This is the adventure of the faith. “By faith man freely commits his entire self to God.” “This is the very reason why faith is singled out from other graces, and honored as the especial means of our justification, because its presence implies that we have the heart to make a venture.”
Today, in the same way that He did it with Saint Joseph, with His Apostles, and all through history with each soul, God invites each one of us and our Institute as a whole through the mouth of Sacred Scripture mirrored in our proper law: we shall live by faith. And moved by this faith and compelled by the august example of Saint Joseph, we must “accomplish great works, extraordinary undertakings involving a great deal of adventure, vertigo, danger.”
When James and John asked Christ for the gift to be with Him in eternal life, He responded: Can you drink the cup that I drink or be baptized with the baptism with which I am baptized? That is to say, Jesus reminded them that they have to make ventures, and they responded with a firm: We can.
“Here then a great lesson is impressed upon us, that our duty as Christians lies in this, in making ventures for eternal life without the absolute certainty of success,” as Blessed John Henry Newman said.

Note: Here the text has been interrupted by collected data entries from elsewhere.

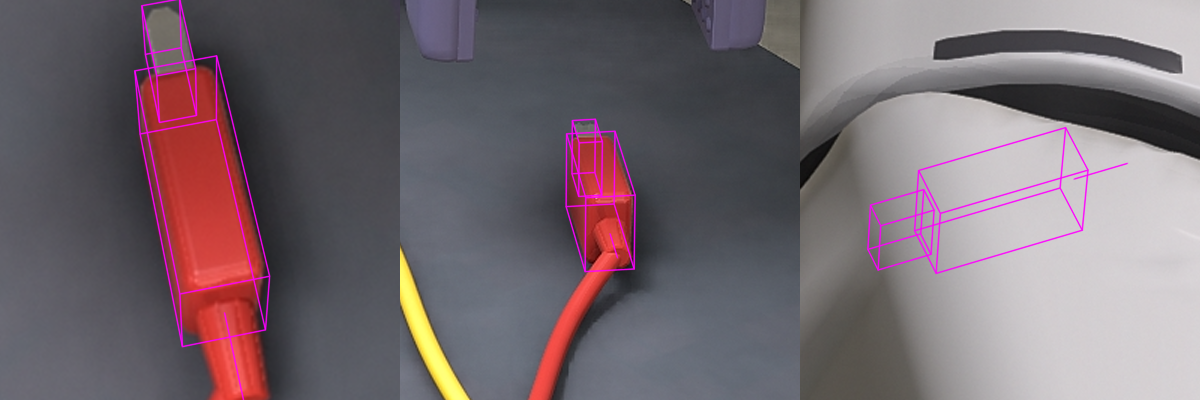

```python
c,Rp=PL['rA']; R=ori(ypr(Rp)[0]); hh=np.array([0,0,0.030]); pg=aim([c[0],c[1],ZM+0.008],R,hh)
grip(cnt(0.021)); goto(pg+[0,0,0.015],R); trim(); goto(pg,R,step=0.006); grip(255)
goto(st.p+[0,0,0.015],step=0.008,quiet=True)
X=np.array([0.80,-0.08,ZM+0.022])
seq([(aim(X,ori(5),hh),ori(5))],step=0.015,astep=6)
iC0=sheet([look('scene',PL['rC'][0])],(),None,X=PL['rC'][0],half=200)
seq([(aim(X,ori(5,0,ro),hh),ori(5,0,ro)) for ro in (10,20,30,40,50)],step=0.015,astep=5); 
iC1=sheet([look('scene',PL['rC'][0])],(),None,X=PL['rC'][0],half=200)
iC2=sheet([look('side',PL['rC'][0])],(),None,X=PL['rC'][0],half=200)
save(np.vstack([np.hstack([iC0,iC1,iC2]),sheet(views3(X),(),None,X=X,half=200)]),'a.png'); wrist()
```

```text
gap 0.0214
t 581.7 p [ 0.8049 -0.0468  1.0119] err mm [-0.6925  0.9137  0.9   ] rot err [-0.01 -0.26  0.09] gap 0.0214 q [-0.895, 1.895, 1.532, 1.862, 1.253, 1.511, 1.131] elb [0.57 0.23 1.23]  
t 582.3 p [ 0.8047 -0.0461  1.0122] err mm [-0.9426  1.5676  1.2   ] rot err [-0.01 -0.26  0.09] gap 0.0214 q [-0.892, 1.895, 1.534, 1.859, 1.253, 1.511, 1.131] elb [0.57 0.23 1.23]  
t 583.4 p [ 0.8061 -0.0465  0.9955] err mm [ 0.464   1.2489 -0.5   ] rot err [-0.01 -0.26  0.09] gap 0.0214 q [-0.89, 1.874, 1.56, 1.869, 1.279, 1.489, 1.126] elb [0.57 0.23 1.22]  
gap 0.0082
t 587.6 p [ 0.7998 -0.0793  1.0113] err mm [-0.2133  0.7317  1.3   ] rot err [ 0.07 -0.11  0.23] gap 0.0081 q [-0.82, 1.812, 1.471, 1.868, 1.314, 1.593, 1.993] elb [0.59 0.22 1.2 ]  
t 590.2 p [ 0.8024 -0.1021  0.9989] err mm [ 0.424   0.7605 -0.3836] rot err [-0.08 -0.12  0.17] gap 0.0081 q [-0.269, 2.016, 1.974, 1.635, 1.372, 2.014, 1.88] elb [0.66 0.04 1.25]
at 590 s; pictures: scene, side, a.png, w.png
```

“If then faith be the essence of a Christian life, […] our duty lies in risking upon Christ’s word what we have, for what we have not; and doing so in a noble, generous way, not indeed rashly or lightly, still without knowing accurately what we are doing, not knowing either what we give up, nor again what we shall gain; uncertain about our reward, uncertain about our extent of sacrifice, in all respects leaning, waiting upon Him, trusting in Him to fulfil His promise, trusting in Him to enable us to fulfil our own vows, and so in all respects proceeding without carefulness or anxiety about the future.”
In this moment, and by God’s providential and merciful plan, our Institute is in a phase of taking on great projects that demand that we venture ourselves in faith for the greater glory of God and the salvation of souls, which implies – as you understand – no little sacrifice for all and a great spirit of faith.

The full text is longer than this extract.